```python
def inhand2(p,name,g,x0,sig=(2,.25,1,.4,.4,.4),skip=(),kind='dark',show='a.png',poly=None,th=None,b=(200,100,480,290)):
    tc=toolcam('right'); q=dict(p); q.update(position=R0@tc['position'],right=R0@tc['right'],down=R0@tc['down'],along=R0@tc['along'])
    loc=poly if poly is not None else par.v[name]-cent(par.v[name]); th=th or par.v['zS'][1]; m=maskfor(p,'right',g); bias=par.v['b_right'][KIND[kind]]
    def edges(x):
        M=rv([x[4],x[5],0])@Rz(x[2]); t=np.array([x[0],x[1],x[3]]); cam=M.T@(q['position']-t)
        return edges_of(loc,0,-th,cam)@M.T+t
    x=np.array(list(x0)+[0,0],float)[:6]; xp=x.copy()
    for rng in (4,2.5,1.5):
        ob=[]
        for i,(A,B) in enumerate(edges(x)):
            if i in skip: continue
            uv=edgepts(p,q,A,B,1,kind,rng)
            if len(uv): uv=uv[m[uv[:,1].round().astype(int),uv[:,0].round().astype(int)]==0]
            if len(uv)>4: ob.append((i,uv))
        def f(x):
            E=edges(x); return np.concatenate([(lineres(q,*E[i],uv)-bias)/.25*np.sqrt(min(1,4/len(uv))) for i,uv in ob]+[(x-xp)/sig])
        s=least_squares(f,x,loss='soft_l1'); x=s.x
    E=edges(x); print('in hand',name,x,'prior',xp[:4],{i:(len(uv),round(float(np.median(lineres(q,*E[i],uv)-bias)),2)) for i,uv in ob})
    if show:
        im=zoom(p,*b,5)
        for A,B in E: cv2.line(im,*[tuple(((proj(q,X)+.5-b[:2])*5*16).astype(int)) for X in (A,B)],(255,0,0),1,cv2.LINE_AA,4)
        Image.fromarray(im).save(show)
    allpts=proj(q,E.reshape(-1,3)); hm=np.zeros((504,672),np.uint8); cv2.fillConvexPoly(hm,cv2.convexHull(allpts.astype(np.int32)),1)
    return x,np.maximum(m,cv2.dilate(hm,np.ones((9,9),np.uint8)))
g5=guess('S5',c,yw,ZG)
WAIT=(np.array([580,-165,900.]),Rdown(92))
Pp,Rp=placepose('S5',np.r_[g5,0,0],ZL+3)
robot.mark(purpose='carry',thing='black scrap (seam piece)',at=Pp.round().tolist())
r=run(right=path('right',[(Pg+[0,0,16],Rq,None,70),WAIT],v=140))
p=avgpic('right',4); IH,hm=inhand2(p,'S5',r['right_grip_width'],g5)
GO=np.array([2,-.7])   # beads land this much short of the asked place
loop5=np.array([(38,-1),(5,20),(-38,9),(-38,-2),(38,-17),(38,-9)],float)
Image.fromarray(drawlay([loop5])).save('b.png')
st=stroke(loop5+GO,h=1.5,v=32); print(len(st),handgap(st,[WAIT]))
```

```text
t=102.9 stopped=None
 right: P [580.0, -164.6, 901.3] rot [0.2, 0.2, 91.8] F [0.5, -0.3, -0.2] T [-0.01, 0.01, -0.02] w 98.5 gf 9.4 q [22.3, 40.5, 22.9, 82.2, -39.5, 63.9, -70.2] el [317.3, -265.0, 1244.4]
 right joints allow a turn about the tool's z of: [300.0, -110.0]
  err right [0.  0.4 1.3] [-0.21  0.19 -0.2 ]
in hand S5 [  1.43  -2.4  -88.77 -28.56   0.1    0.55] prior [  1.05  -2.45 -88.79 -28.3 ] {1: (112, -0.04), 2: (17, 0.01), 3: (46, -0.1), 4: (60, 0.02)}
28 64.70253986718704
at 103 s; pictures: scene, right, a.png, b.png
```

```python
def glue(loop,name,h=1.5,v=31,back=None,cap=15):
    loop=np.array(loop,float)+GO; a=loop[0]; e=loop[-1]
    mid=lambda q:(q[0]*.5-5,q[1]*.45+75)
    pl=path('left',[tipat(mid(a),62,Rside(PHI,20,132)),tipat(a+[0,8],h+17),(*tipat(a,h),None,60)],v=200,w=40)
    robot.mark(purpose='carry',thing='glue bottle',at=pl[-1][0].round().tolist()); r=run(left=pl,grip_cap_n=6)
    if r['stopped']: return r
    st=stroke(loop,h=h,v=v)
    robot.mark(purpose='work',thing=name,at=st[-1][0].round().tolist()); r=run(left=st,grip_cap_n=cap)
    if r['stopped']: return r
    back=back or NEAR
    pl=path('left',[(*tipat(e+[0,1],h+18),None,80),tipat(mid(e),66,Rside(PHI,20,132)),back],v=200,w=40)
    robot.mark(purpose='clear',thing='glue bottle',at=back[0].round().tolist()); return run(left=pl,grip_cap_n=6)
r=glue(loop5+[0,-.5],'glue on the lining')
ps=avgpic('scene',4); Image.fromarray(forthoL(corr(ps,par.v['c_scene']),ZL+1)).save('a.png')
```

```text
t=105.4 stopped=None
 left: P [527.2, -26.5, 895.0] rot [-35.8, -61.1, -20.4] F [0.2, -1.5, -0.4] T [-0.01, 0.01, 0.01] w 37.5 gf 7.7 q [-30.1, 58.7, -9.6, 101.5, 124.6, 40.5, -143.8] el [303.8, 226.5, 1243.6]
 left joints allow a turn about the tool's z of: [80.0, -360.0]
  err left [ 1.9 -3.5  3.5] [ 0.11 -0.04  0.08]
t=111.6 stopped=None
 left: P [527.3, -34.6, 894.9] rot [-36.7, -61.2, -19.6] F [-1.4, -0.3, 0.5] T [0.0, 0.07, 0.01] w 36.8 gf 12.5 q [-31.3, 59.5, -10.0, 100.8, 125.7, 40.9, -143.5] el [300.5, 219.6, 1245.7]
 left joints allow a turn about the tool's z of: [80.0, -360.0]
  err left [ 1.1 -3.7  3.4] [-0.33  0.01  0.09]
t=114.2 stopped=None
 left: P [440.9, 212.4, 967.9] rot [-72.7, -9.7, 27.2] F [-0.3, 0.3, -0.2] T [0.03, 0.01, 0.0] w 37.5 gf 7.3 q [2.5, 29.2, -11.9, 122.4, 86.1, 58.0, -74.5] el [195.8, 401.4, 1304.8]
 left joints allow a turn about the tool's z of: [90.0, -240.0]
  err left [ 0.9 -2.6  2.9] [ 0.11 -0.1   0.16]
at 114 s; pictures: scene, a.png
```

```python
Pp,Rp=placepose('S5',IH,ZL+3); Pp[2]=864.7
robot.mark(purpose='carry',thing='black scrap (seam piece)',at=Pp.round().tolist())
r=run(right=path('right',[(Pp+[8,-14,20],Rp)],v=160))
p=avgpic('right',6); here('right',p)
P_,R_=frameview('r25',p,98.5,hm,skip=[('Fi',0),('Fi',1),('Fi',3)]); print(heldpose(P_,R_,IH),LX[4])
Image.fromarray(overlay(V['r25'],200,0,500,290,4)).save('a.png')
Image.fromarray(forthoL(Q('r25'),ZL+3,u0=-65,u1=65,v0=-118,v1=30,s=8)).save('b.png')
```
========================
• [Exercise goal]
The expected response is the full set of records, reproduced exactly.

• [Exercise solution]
```python
def inhand2(p,name,g,x0,sig=(2,.25,1,.4,.4,.4),skip=(),kind='dark',show='a.png',poly=None,th=None,b=(200,100,480,290)):
    tc=toolcam('right'); q=dict(p); q.update(position=R0@tc['position'],right=R0@tc['right'],down=R0@tc['down'],along=R0@tc['along'])
    loc=poly if poly is not None else par.v[name]-cent(par.v[name]); th=th or par.v['zS'][1]; m=maskfor(p,'right',g); bias=par.v['b_right'][KIND[kind]]
    def edges(x):
        M=rv([x[4],x[5],0])@Rz(x[2]); t=np.array([x[0],x[1],x[3]]); cam=M.T@(q['position']-t)
        return edges_of(loc,0,-th,cam)@M.T+t
    x=np.array(list(x0)+[0,0],float)[:6]; xp=x.copy()
    for rng in (4,2.5,1.5):
        ob=[]
        for i,(A,B) in enumerate(edges(x)):
            if i in skip: continue
            uv=edgepts(p,q,A,B,1,kind,rng)
            if len(uv): uv=uv[m[uv[:,1].round().astype(int),uv[:,0].round().astype(int)]==0]
            if len(uv)>4: ob.append((i,uv))
        def f(x):
            E=edges(x); return np.concatenate([(lineres(q,*E[i],uv)-bias)/.25*np.sqrt(min(1,4/len(uv))) for i,uv in ob]+[(x-xp)/sig])
        s=least_squares(f,x,loss='soft_l1'); x=s.x
    E=edges(x); print('in hand',name,x,'prior',xp[:4],{i:(len(uv),round(float(np.median(lineres(q,*E[i],uv)-bias)),2)) for i,uv in ob})
    if show:
        im=zoom(p,*b,5)
        for A,B in E: cv2.line(im,*[tuple(((proj(q,X)+.5-b[:2])*5*16).astype(int)) for X in (A,B)],(255,0,0),1,cv2.LINE_AA,4)
        Image.fromarray(im).save(show)
    allpts=proj(q,E.reshape(-1,3)); hm=np.zeros((504,672),np.uint8); cv2.fillConvexPoly(hm,cv2.convexHull(allpts.astype(np.int32)),1)
    return x,np.maximum(m,cv2.dilate(hm,np.ones((9,9),np.uint8)))
g5=guess('S5',c,yw,ZG)
WAIT=(np.array([580,-165,900.]),Rdown(92))
Pp,Rp=placepose('S5',np.r_[g5,0,0],ZL+3)
robot.mark(purpose='carry',thing='black scrap (seam piece)',at=Pp.round().tolist())
r=run(right=path('right',[(Pg+[0,0,16],Rq,None,70),WAIT],v=140))
p=avgpic('right',4); IH,hm=inhand2(p,'S5',r['right_grip_width'],g5)
GO=np.array([2,-.7])   # beads land this much short of the asked place
loop5=np.array([(38,-1),(5,20),(-38,9),(-38,-2),(38,-17),(38,-9)],float)
Image.fromarray(drawlay([loop5])).save('b.png')
st=stroke(loop5+GO,h=1.5,v=32); print(len(st),handgap(st,[WAIT]))
```

```text
t=102.9 stopped=None
 right: P [580.0, -164.6, 901.3] rot [0.2, 0.2, 91.8] F [0.5, -0.3, -0.2] T [-0.01, 0.01, -0.02] w 98.5 gf 9.4 q [22.3, 40.5, 22.9, 82.2, -39.5, 63.9, -70.2] el [317.3, -265.0, 1244.4]
 right joints allow a turn about the tool's z of: [300.0, -110.0]
  err right [0.  0.4 1.3] [-0.21  0.19 -0.2 ]
in hand S5 [  1.43  -2.4  -88.77 -28.56   0.1    0.55] prior [  1.05  -2.45 -88.79 -28.3 ] {1: (112, -0.04), 2: (17, 0.01), 3: (46, -0.1), 4: (60, 0.02)}
28 64.70253986718704
at 103 s; pictures: scene, right, a.png, b.png
```

```python
def glue(loop,name,h=1.5,v=31,back=None,cap=15):
    loop=np.array(loop,float)+GO; a=loop[0]; e=loop[-1]
    mid=lambda q:(q[0]*.5-5,q[1]*.45+75)
    pl=path('left',[tipat(mid(a),62,Rside(PHI,20,132)),tipat(a+[0,8],h+17),(*tipat(a,h),None,60)],v=200,w=40)
    robot.mark(purpose='carry',thing='glue bottle',at=pl[-1][0].round().tolist()); r=run(left=pl,grip_cap_n=6)
    if r['stopped']: return r
    st=stroke(loop,h=h,v=v)
    robot.mark(purpose='work',thing=name,at=st[-1][0].round().tolist()); r=run(left=st,grip_cap_n=cap)
    if r['stopped']: return r
    back=back or NEAR
    pl=path('left',[(*tipat(e+[0,1],h+18),None,80),tipat(mid(e),66,Rside(PHI,20,132)),back],v=200,w=40)
    robot.mark(purpose='clear',thing='glue bottle',at=back[0].round().tolist()); return run(left=pl,grip_cap_n=6)
r=glue(loop5+[0,-.5],'glue on the lining')
ps=avgpic('scene',4); Image.fromarray(forthoL(corr(ps,par.v['c_scene']),ZL+1)).save('a.png')
```

```text
t=105.4 stopped=None
 left: P [527.2, -26.5, 895.0] rot [-35.8, -61.1, -20.4] F [0.2, -1.5, -0.4] T [-0.01, 0.01, 0.01] w 37.5 gf 7.7 q [-30.1, 58.7, -9.6, 101.5, 124.6, 40.5, -143.8] el [303.8, 226.5, 1243.6]
 left joints allow a turn about the tool's z of: [80.0, -360.0]
  err left [ 1.9 -3.5  3.5] [ 0.11 -0.04  0.08]
t=111.6 stopped=None
 left: P [527.3, -34.6, 894.9] rot [-36.7, -61.2, -19.6] F [-1.4, -0.3, 0.5] T [0.0, 0.07, 0.01] w 36.8 gf 12.5 q [-31.3, 59.5, -10.0, 100.8, 125.7, 40.9, -143.5] el [300.5, 219.6, 1245.7]
 left joints allow a turn about the tool's z of: [80.0, -360.0]
  err left [ 1.1 -3.7  3.4] [-0.33  0.01  0.09]
t=114.2 stopped=None
 left: P [440.9, 212.4, 967.9] rot [-72.7, -9.7, 27.2] F [-0.3, 0.3, -0.2] T [0.03, 0.01, 0.0] w 37.5 gf 7.3 q [2.5, 29.2, -11.9, 122.4, 86.1, 58.0, -74.5] el [195.8, 401.4, 1304.8]
 left joints allow a turn about the tool's z of: [90.0, -240.0]
  err left [ 0.9 -2.6  2.9] [ 0.11 -0.1   0.16]
at 114 s; pictures: scene, a.png
```

```python
Pp,Rp=placepose('S5',IH,ZL+3); Pp[2]=864.7
robot.mark(purpose='carry',thing='black scrap (seam piece)',at=Pp.round().tolist())
r=run(right=path('right',[(Pp+[8,-14,20],Rp)],v=160))
p=avgpic('right',6); here('right',p)
P_,R_=frameview('r25',p,98.5,hm,skip=[('Fi',0),('Fi',1),('Fi',3)]); print(heldpose(P_,R_,IH),LX[4])
Image.fromarray(overlay(V['r25'],200,0,500,290,4)).save('a.png')
Image.fromarray(forthoL(Q('r25'),ZL+3,u0=-65,u1=65,v0=-118,v1=30,s=8)).save('b.png')
```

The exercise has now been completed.